今宵は、『牡丹燈籠』に引きつづき、再び三遊亭圓朝の怪談噺の映画化です。
『牡丹燈籠』にも元があったように、『真景累ヶ淵』にも原話があります。いちおう「実話」ということになっている、下総羽生村で起きた悪魔憑きの事件から生まれたもので、「累物語」など、さまざまな名前で呼ばれる話から派生した落語です。
また、落語のほうには、通称「古累」という、より原話に近い版がありますが、もう高座にかけられることはめったにないでしょう。わが家にある「古累」の録音は、先代林家正蔵(彦六の正蔵)によるもののみです。
このあたりの原型にまでさかのぼってみたい方には、高田衛『江戸の悪魔払い師』をお薦めしておきます。東横線の「祐天寺」という駅がありますが、あの祐天寺の開祖、祐天上人がエクソシズムをしちゃいます。
中川信夫監督による映画『怪談かさねが淵』は、川内康範(作詞家として知られるあの人。わたしらの世代にとっては「月光仮面」の原作者といったほうが通りがいい)の脚本で、例によって長い噺を端折るために、大幅なプロット改変をおこなっています。
◆ 下総羽生村累ヶ淵、発端の場、宗悦殺し ◆◆
三遊亭圓朝の『真景累ヶ淵』は、はじまったときと、終わったときでは、場所も時代も人物もまったく異なっているという不思議な物語で、現在、口演され、知られている噺は、だいたい最初の三分の一までのどこかの場をダイジェストしたものです。
映画版『真景累ヶ淵』も、落語のほうで「宗悦殺し」といっている発端の場から、もっとも有名な「豊志賀の死」を挟んで、「お久殺し」と通称されているところまでを素材に脚色しています。
映画版は、下総の羽生村からはじまるように改変していて、圓朝版では江戸に住んでいる深見新左衛門も、盲目の鍼医者にして金貸しの皆川宗悦も、ともに江戸ではなく、羽生村の住人です。
雪の降る寒い夜、深見新左衛門の家に貸金を取り立てに行った宗悦は、酔った新左衛門と口論になり、誤って斬り殺されてしまいます。新左衛門は下男に命じて、宗悦の亡骸を累ヶ淵に沈めます。

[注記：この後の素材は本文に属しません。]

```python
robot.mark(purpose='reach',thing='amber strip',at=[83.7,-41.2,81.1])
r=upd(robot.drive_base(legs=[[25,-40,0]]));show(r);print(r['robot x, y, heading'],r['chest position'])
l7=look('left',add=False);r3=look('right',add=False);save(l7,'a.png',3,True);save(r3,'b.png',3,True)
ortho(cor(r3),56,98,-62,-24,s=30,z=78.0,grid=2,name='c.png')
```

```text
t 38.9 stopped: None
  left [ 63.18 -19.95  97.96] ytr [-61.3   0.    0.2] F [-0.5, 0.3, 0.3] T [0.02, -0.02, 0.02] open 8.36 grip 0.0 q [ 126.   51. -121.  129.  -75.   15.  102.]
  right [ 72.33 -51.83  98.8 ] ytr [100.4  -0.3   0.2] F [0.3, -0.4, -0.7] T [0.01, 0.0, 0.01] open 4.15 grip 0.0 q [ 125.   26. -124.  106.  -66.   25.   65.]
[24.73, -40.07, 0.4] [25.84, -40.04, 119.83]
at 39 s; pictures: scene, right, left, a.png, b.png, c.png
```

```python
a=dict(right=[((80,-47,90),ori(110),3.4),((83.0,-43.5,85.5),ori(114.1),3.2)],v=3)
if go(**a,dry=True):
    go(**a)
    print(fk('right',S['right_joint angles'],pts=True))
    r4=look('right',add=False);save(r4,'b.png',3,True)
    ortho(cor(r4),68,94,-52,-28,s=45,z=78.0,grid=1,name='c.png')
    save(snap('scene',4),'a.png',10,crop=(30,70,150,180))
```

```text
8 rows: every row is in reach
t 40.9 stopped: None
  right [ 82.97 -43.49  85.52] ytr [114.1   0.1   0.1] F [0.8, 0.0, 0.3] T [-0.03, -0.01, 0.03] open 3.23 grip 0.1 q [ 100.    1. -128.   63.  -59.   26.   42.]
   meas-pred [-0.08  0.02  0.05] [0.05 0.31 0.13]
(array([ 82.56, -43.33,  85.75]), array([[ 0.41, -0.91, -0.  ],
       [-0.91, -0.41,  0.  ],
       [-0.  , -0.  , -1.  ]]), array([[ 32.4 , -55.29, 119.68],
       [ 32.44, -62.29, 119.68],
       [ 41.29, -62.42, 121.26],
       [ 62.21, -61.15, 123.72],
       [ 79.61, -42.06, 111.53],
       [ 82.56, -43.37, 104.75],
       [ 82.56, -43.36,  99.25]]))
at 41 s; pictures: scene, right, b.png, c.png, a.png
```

ここまでは落語と同じなのですが、ここからは大きく改変し、登場人物を減らして、簡略化にこれつとめています。深見新左衛門は奥方に肩を揉ませていて、ふと振り返ると、それが宗悦に変わっているのを見て、おのれ迷ったかと斬りつけてしまいます。しかし、よく見れば、それはやはり奥方で、すでに事切れていました。
宗悦の幻影にまとわりつかれた新左衛門は、錯乱して刀を振りまわし、外を歩いているうちに、宗悦の骸を沈めた累ヶ淵にたどりつき、宗悦の幻影を斬ろうとして水にはまって死んでしまいます。
新左衛門にはひとり息子・新吉がいて、下男はこの赤ん坊を江戸に連れて行き、新左衛門が昔世話をした、羽生屋という小間物屋の前に、新左衛門の子であることを示す守り袋を添えて置いていきます。
◆ 因果の縁はせかんど・じえねれえしよんへと ◆◆
落語では、新左衛門には二人の息子がいて、これがべつべつに育ち、複雑に運命の糸がからんで話が進んでいきますが、映画は時間の都合で簡略化したのでしょう。同様に、宗悦にも二人の娘がいたのですが、これまたお累という一人娘に簡略化されています。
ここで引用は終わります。